È il caso di un 40enne bitontino, arrestato dalla Polizia Postale il 29 ottobre 2013, a seguito di un’inchiesta coordinata dalla Procura di Milano. Secondo le forze dell’ordine, l’uomo avrebbe adescato via web un adolescente 16enne di Lecco, spacciandosi per una ragazza. Dopo averlo plagiato, l’avrebbe costretto ad abusare del suo fratellino di 10 anni, sotto il ricatto di divulgare in rete video e foto a luci rosse ottenute con l’inganno. La violenza si sarebbe svolta sotto gli occhi del 40enne collegato via webcam. Sarebbe stato lo stesso ragazzo a denunciare l’orribile vicenda alla polizia, su consiglio di un’amica a cui aveva confidato tutti i dettagli. Oltre all’arresto, gli inquirenti contestarono anche la detenzione e la diffusione di materiale pedopornografico.

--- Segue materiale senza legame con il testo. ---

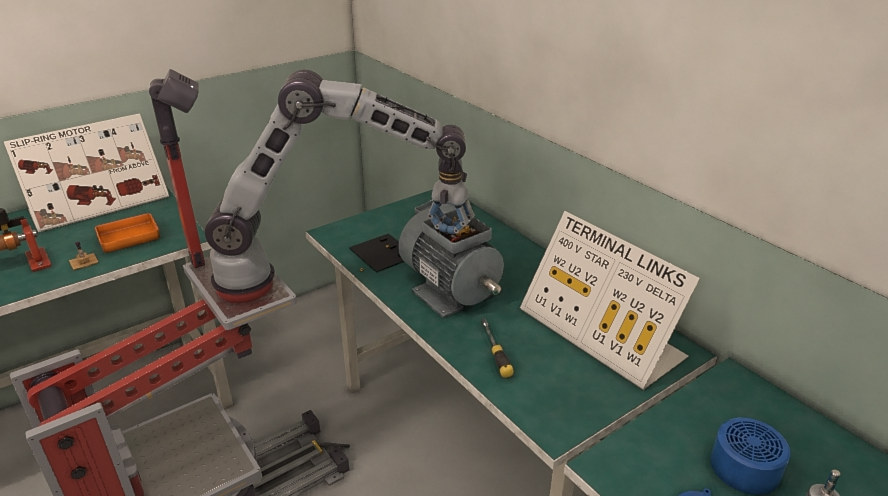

25 gennaio 2011. Un 62enne incensurato viene arrestato e posto ai domiciliari dopo essere stato colto in flagranza di reato, mentre compiva atti sessuali con un 14enne di origine rom nelle campagne periferiche della città. L’uomo fu sorpreso nella sua auto in compagnia del minore e fu processato per direttissima e condannato a due anni di reclusione per induzione alla prostituzione minorile continuata: la pena fu patteggiata e sospesa per le attenuanti generiche. In particolare, gli atti sessuali, consistevano in rapporti orali, dietro un compenso di dieci euro.

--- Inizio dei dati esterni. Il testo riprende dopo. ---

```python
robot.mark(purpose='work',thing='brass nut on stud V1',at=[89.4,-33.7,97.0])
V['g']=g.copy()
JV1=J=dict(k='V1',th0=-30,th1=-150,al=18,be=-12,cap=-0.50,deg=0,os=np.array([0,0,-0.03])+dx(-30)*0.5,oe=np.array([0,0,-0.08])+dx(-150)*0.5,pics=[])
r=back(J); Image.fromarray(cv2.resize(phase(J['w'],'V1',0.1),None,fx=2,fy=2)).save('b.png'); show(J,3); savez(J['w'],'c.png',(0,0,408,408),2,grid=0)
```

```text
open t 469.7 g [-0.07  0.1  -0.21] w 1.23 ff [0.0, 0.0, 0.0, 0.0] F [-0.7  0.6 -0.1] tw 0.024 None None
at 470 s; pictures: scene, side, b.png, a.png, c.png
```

24 giugno 2008. Un uomo di 50 anni, in cura presso il Servizio di Igiene Mentale fu denunciato in stato di libertà alla Guardia di Finanza con le accuse di tentata corruzione di minorenne e di atti osceni in luogo pubblico. Due giorni prima, nel centro storico, l’uomo aveva avvicinato una ragazza di 14 anni mostrandole i genitali e masturbandosi. La ragazza urlò e una pattuglia delle fiamme gialle, di servizio in zona, intervenne bloccando l’uomo, che aveva ancora i pantaloni abbassati e rischiava il linciaggio da parte dei passanti. Gli investigatori, stando alle informazioni fornite dalla ragazza, hanno accertato che, ad eccezione di uno spintone, non ci fu nessun contatto fisico tra i due.

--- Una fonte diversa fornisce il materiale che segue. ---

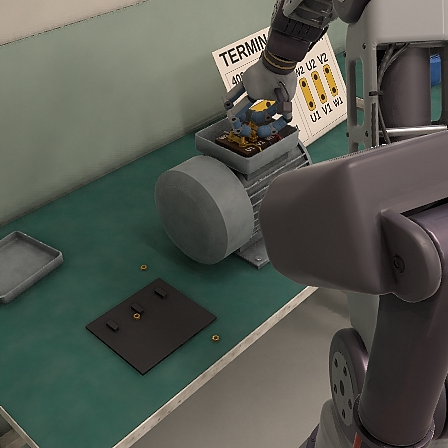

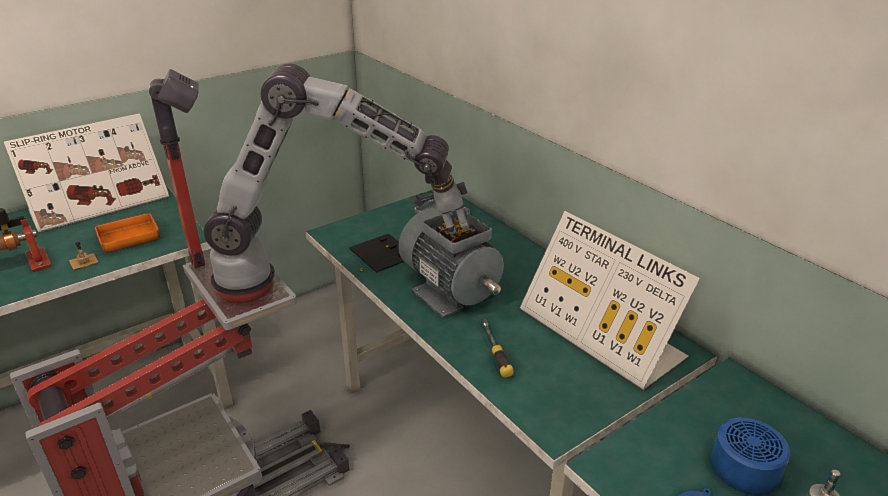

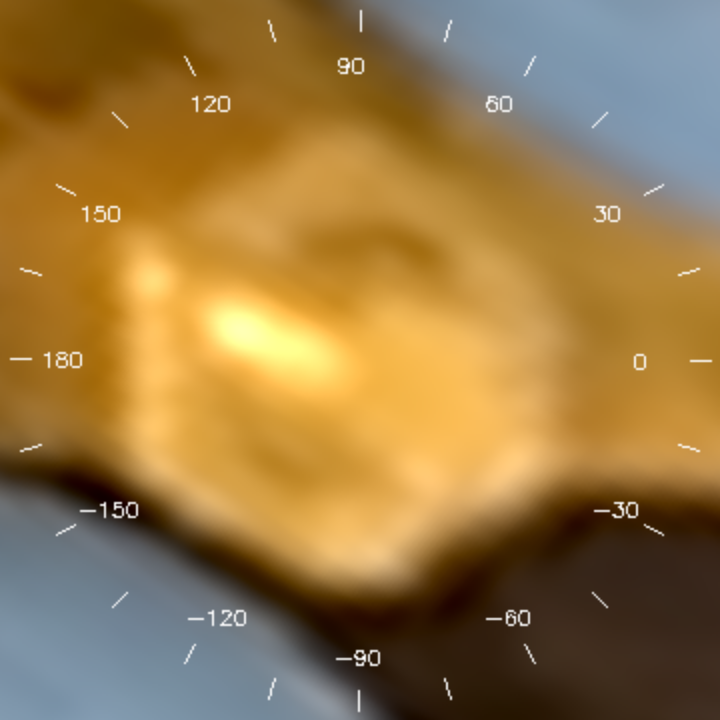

In ultimo – almeno a quanto abbiamo raccolto - era il 16 giugno 1998 quando il Pm Anna Maria Tosto chiese il rinvio a giudizio di un imbianchino di 49 anni di Bitonto, accusato di violenza sessuale continuata e aggravata su due minorenni e atti osceni in luogo pubblico. Tra l’estate e il 15 ottobre del 1997 – giorno in cui l’uomo fu arrestato al quartiere San Paolo di Bari – i carabinieri lo sorpresero nudo, nella sua automobile, in compagnia di un ragazzo 16enne, anch’egli senz’abiti. Interrogato dal Gip, durante la convalida d’arresto, l’uomo riferì di essere omosessuale da quando, vent’anni prima, aveva subito in carcere una violenza carnale. Precisò di aver avuto un ruolo passivo in tutti i rapporti completi che ammise di aver avuto con il 16enne senza, però, ricorrere –  specificò – ad alcuna minaccia. Le indagini svolte dal Pm confermarono la versione dell’uomo: la richiesta di processo fu firmata dopo una consulenza dello psichiatra Roberto Catanesi. Il professore universitario ritenne immaturi ma capaci di intendere e volere le vittime delle presunte violenze. L’imputato, secondo l’accusa, avrebbe abusato dell’inferiorità psichica dei due minorenni: per costringerli a subire e a compiere gli atti sessuali avrebbe rivolto loro minacce di varia natura, ricattandoli e affermando che avrebbe rivelato i rapporti omosessuali ai genitori e agli amici delle vittime. L’uomo, infine, avrebbe pagato le vittime per le prestazioni regalando loro tra le cinque e le diecimila lire.

«Non è mai troppo tardi per denunciare una violenza, mai troppo tardi per ascoltare i vostri bambini, mai troppo tardi per raccontare quel che vi è accaduto – ribadisce il dirigente della Polizia di Stato, Triggiani -. Denunciare potrebbe aiutare a salvare altre vittime, ad evitare che altri bambini restino gravemente traumatizzati fisicamente e psicologicamente. I carnefici? Purtroppo non smetteranno mai, anzi si mascherano all’interno della nostra società, con delle vite che ostentano normalità e serenità».